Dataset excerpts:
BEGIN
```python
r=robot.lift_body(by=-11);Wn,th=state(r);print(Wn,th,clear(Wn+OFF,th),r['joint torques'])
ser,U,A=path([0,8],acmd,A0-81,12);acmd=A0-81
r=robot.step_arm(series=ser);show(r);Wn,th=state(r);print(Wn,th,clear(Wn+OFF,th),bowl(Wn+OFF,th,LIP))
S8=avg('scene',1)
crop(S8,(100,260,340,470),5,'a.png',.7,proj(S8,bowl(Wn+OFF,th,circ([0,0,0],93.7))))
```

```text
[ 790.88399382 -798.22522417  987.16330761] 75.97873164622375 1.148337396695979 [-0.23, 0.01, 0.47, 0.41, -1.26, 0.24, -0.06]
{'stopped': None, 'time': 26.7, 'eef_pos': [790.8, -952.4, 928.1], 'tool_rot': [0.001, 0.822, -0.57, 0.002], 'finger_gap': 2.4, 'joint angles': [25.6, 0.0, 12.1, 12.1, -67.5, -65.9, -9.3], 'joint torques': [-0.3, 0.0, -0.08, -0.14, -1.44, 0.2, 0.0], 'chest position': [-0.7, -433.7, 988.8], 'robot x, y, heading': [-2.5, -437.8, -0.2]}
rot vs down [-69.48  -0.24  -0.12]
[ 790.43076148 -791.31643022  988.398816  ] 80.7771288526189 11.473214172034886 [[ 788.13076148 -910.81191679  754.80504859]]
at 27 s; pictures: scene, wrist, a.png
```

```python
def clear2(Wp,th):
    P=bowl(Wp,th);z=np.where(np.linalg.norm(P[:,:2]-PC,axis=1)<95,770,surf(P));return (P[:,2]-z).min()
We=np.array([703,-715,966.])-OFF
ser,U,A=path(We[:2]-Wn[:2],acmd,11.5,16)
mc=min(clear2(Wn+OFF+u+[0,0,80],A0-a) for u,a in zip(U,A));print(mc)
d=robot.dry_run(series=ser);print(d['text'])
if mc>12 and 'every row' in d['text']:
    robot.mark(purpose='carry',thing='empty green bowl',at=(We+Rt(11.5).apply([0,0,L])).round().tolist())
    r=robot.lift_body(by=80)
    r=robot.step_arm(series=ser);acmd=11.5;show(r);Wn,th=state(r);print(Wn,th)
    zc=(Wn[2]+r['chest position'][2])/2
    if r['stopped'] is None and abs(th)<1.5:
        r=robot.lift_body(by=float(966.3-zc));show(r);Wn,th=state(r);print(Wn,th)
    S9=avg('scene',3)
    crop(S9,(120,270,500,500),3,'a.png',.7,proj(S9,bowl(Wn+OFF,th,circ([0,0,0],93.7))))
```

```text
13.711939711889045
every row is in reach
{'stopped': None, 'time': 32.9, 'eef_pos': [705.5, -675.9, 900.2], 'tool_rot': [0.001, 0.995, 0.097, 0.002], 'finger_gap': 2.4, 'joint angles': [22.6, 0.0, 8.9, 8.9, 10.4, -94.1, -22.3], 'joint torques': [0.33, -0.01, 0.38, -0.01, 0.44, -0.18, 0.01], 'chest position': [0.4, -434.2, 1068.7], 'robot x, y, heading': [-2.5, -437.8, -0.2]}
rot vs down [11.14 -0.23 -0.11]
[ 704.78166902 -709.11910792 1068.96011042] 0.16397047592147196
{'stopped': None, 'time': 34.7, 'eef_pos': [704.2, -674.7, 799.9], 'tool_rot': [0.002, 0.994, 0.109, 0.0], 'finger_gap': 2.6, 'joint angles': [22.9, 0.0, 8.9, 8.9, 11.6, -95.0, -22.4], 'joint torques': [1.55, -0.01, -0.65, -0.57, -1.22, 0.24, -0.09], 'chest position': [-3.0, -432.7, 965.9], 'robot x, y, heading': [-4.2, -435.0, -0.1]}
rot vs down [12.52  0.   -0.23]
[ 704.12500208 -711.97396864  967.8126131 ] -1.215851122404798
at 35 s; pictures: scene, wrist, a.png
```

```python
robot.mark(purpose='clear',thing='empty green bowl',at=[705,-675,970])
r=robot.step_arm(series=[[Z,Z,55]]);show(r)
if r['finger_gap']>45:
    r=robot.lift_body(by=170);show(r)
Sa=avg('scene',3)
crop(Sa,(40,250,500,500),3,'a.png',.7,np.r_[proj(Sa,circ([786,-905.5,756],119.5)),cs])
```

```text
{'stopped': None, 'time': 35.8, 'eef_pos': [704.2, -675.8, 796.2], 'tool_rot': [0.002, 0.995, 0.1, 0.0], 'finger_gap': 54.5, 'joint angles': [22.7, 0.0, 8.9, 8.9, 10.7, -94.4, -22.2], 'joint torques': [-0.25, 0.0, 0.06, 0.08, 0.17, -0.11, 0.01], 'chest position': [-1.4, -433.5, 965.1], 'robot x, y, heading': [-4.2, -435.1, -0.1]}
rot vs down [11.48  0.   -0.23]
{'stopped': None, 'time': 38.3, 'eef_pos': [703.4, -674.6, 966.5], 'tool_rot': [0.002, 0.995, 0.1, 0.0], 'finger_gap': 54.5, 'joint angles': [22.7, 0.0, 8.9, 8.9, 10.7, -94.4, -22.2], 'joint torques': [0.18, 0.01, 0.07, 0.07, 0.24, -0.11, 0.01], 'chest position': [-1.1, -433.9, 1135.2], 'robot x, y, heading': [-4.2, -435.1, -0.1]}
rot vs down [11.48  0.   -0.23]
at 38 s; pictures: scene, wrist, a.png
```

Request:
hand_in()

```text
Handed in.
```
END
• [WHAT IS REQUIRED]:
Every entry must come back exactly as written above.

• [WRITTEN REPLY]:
```python
r=robot.lift_body(by=-11);Wn,th=state(r);print(Wn,th,clear(Wn+OFF,th),r['joint torques'])
ser,U,A=path([0,8],acmd,A0-81,12);acmd=A0-81
r=robot.step_arm(series=ser);show(r);Wn,th=state(r);print(Wn,th,clear(Wn+OFF,th),bowl(Wn+OFF,th,LIP))
S8=avg('scene',1)
crop(S8,(100,260,340,470),5,'a.png',.7,proj(S8,bowl(Wn+OFF,th,circ([0,0,0],93.7))))
```

```text
[ 790.88399382 -798.22522417  987.16330761] 75.97873164622375 1.148337396695979 [-0.23, 0.01, 0.47, 0.41, -1.26, 0.24, -0.06]
{'stopped': None, 'time': 26.7, 'eef_pos': [790.8, -952.4, 928.1], 'tool_rot': [0.001, 0.822, -0.57, 0.002], 'finger_gap': 2.4, 'joint angles': [25.6, 0.0, 12.1, 12.1, -67.5, -65.9, -9.3], 'joint torques': [-0.3, 0.0, -0.08, -0.14, -1.44, 0.2, 0.0], 'chest position': [-0.7, -433.7, 988.8], 'robot x, y, heading': [-2.5, -437.8, -0.2]}
rot vs down [-69.48  -0.24  -0.12]
[ 790.43076148 -791.31643022  988.398816  ] 80.7771288526189 11.473214172034886 [[ 788.13076148 -910.81191679  754.80504859]]
at 27 s; pictures: scene, wrist, a.png
```

```python
def clear2(Wp,th):
    P=bowl(Wp,th);z=np.where(np.linalg.norm(P[:,:2]-PC,axis=1)<95,770,surf(P));return (P[:,2]-z).min()
We=np.array([703,-715,966.])-OFF
ser,U,A=path(We[:2]-Wn[:2],acmd,11.5,16)
mc=min(clear2(Wn+OFF+u+[0,0,80],A0-a) for u,a in zip(U,A));print(mc)
d=robot.dry_run(series=ser);print(d['text'])
if mc>12 and 'every row' in d['text']:
    robot.mark(purpose='carry',thing='empty green bowl',at=(We+Rt(11.5).apply([0,0,L])).round().tolist())
    r=robot.lift_body(by=80)
    r=robot.step_arm(series=ser);acmd=11.5;show(r);Wn,th=state(r);print(Wn,th)
    zc=(Wn[2]+r['chest position'][2])/2
    if r['stopped'] is None and abs(th)<1.5:
        r=robot.lift_body(by=float(966.3-zc));show(r);Wn,th=state(r);print(Wn,th)
    S9=avg('scene',3)
    crop(S9,(120,270,500,500),3,'a.png',.7,proj(S9,bowl(Wn+OFF,th,circ([0,0,0],93.7))))
```

```text
13.711939711889045
every row is in reach
{'stopped': None, 'time': 32.9, 'eef_pos': [705.5, -675.9, 900.2], 'tool_rot': [0.001, 0.995, 0.097, 0.002], 'finger_gap': 2.4, 'joint angles': [22.6, 0.0, 8.9, 8.9, 10.4, -94.1, -22.3], 'joint torques': [0.33, -0.01, 0.38, -0.01, 0.44, -0.18, 0.01], 'chest position': [0.4, -434.2, 1068.7], 'robot x, y, heading': [-2.5, -437.8, -0.2]}
rot vs down [11.14 -0.23 -0.11]
[ 704.78166902 -709.11910792 1068.96011042] 0.16397047592147196
{'stopped': None, 'time': 34.7, 'eef_pos': [704.2, -674.7, 799.9], 'tool_rot': [0.002, 0.994, 0.109, 0.0], 'finger_gap': 2.6, 'joint angles': [22.9, 0.0, 8.9, 8.9, 11.6, -95.0, -22.4], 'joint torques': [1.55, -0.01, -0.65, -0.57, -1.22, 0.24, -0.09], 'chest position': [-3.0, -432.7, 965.9], 'robot x, y, heading': [-4.2, -435.0, -0.1]}
rot vs down [12.52  0.   -0.23]
[ 704.12500208 -711.97396864  967.8126131 ] -1.215851122404798
at 35 s; pictures: scene, wrist, a.png
```

```python
robot.mark(purpose='clear',thing='empty green bowl',at=[705,-675,970])
r=robot.step_arm(series=[[Z,Z,55]]);show(r)
if r['finger_gap']>45:
    r=robot.lift_body(by=170);show(r)
Sa=avg('scene',3)
crop(Sa,(40,250,500,500),3,'a.png',.7,np.r_[proj(Sa,circ([786,-905.5,756],119.5)),cs])
```

```text
{'stopped': None, 'time': 35.8, 'eef_pos': [704.2, -675.8, 796.2], 'tool_rot': [0.002, 0.995, 0.1, 0.0], 'finger_gap': 54.5, 'joint angles': [22.7, 0.0, 8.9, 8.9, 10.7, -94.4, -22.2], 'joint torques': [-0.25, 0.0, 0.06, 0.08, 0.17, -0.11, 0.01], 'chest position': [-1.4, -433.5, 965.1], 'robot x, y, heading': [-4.2, -435.1, -0.1]}
rot vs down [11.48  0.   -0.23]
{'stopped': None, 'time': 38.3, 'eef_pos': [703.4, -674.6, 966.5], 'tool_rot': [0.002, 0.995, 0.1, 0.0], 'finger_gap': 54.5, 'joint angles': [22.7, 0.0, 8.9, 8.9, 10.7, -94.4, -22.2], 'joint torques': [0.18, 0.01, 0.07, 0.07, 0.24, -0.11, 0.01], 'chest position': [-1.1, -433.9, 1135.2], 'robot x, y, heading': [-4.2, -435.1, -0.1]}
rot vs down [11.48  0.   -0.23]
at 38 s; pictures: scene, wrist, a.png
```

Request:
hand_in()

```text
Handed in.
```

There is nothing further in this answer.